PARIS (AFP) Dec 28, 2005
French President Jacques Chirac on Wednesday hailed the launch of the first test satellite of the Galileo navigation system as a key achievement for Europe's space industry.
"Space is an essential part of the great European project," Chirac said in a statement, voicing his "great satisfaction" at the successful deployment of the GIOVE-A satellite from Baikonur in Kazakhstan on Wednesday.
"This new success for Europe's space industry comes on the heels of the fifth successful launch of an Ariane rocket this year, from the Kourou Space Centre in Guiana," Chirac said.

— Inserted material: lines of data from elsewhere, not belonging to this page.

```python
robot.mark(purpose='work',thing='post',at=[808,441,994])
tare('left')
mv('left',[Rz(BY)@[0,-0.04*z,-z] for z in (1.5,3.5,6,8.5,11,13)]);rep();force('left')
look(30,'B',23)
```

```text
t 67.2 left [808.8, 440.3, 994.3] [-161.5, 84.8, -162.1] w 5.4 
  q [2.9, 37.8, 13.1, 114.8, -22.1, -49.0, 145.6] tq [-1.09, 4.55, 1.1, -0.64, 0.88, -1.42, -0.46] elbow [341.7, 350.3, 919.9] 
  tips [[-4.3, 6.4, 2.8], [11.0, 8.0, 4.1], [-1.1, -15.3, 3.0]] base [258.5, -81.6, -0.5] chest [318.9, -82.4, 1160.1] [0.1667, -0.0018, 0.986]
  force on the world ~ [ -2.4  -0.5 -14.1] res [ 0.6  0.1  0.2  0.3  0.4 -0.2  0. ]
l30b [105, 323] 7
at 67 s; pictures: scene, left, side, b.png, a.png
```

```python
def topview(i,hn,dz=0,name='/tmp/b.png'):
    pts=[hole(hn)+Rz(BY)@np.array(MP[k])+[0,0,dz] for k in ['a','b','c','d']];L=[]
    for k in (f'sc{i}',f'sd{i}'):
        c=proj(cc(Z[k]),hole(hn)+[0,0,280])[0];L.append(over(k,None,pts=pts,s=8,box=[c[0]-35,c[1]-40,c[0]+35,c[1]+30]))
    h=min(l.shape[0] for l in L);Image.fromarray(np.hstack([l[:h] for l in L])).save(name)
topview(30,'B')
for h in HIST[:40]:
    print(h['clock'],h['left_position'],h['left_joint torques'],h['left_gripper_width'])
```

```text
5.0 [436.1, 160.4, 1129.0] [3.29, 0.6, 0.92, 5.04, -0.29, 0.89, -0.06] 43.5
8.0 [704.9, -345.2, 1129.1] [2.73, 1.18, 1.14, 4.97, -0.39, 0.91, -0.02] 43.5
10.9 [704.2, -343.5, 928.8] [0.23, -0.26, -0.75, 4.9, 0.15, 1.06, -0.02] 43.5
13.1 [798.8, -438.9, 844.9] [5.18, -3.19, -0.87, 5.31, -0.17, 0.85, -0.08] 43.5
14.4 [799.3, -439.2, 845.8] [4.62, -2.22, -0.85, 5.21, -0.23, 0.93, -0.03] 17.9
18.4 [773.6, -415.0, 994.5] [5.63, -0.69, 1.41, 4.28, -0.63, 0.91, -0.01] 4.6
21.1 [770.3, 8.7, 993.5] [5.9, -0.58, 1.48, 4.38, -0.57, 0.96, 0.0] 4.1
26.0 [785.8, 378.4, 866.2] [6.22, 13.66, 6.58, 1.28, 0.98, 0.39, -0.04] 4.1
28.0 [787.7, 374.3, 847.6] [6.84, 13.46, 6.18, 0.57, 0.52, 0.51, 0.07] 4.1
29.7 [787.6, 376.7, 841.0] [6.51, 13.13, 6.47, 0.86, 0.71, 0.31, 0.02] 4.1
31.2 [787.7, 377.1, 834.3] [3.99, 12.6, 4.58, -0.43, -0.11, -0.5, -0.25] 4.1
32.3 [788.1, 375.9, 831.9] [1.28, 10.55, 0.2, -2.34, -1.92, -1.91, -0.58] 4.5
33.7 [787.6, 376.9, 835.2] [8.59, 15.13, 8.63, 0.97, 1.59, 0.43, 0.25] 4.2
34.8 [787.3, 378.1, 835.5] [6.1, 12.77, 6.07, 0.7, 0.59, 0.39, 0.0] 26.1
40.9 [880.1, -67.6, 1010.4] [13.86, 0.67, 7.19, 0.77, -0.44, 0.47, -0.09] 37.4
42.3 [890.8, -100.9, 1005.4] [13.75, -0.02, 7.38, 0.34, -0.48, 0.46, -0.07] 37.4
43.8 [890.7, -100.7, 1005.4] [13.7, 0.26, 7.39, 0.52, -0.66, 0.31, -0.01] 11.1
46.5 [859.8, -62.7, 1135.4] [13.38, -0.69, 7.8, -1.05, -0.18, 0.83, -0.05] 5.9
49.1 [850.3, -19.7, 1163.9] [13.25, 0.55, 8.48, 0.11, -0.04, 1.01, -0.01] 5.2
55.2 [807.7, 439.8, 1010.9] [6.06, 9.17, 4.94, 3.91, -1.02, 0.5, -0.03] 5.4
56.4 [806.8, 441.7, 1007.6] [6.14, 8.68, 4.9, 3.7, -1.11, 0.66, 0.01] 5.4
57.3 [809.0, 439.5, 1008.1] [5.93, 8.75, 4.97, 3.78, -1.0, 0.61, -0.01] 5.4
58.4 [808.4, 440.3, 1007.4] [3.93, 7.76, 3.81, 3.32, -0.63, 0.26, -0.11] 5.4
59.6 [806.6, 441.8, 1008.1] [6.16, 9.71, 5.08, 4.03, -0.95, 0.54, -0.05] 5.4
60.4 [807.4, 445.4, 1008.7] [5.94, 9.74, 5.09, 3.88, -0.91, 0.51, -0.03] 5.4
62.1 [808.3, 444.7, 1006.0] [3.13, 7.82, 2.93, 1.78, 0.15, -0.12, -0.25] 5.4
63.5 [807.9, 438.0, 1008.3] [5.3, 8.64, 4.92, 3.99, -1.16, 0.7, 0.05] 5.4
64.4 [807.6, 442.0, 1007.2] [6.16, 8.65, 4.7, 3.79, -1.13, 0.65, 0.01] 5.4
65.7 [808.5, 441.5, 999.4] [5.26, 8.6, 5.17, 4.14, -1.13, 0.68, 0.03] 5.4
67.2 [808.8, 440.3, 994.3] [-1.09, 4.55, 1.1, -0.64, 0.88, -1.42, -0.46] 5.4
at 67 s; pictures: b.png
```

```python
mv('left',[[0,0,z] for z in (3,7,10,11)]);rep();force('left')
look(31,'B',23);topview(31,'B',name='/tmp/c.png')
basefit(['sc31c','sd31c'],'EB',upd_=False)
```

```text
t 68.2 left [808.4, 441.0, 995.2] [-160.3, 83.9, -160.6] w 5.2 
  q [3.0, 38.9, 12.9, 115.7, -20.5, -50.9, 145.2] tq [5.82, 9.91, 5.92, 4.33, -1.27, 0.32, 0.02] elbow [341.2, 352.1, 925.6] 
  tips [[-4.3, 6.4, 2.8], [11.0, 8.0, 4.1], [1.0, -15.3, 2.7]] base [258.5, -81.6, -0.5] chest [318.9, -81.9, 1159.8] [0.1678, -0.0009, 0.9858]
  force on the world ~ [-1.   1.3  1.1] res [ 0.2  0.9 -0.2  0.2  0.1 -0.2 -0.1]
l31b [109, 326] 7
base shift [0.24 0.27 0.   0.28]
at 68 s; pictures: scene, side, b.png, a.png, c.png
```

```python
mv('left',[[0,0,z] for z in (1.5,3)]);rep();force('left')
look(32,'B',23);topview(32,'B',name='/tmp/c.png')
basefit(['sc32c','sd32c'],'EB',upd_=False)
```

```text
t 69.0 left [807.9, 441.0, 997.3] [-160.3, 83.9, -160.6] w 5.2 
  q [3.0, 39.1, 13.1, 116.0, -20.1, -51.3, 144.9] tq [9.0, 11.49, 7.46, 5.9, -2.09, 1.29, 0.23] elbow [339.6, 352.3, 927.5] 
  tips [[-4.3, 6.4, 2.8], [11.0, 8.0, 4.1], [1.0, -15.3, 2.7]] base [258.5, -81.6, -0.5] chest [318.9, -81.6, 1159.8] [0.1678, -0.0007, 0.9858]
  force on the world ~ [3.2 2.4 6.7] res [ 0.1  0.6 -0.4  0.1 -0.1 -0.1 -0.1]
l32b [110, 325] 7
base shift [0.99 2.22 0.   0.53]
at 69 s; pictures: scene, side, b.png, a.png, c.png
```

"The European Space Agency has marked its 50th birthday with an exceptionally rich year," he added, also citing the success of the Huygens mission to Saturn's moon Titan and congratulating the entire ESA leadership.
The Galileo network, destined to provide a pinpoint-accurate navigational device, will allow Europe to gain strategic independence, as satellites have become indispensable for regulating air, maritime and automobile traffic.
It will both compete with and complement the US Global Positioning System (GPS), which was originally developed for military targeting and positioning.
The European system was the first to be designed for strictly civilian use and will cost an estimated 3.8 billion euros (4.5 billion dollars).
The GIOVE-A satellite will test equipment, including an atomic clock, ahead of future launches of satellites making up the network.